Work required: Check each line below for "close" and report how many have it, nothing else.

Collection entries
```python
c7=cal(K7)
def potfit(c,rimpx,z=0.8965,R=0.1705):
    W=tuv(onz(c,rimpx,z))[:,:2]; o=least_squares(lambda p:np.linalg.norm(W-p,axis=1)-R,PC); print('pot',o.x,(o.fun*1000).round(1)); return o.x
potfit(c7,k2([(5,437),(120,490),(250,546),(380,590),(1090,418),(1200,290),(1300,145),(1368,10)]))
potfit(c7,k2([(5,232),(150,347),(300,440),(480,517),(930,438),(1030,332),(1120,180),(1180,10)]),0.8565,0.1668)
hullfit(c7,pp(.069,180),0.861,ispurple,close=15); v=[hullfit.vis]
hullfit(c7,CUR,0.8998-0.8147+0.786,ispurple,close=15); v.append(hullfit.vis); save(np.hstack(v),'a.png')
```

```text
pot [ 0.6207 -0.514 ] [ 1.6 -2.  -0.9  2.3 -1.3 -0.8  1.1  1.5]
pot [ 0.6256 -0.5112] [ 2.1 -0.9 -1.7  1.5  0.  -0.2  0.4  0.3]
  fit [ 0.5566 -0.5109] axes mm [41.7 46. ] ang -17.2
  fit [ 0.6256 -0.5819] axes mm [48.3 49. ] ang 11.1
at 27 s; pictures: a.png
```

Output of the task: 2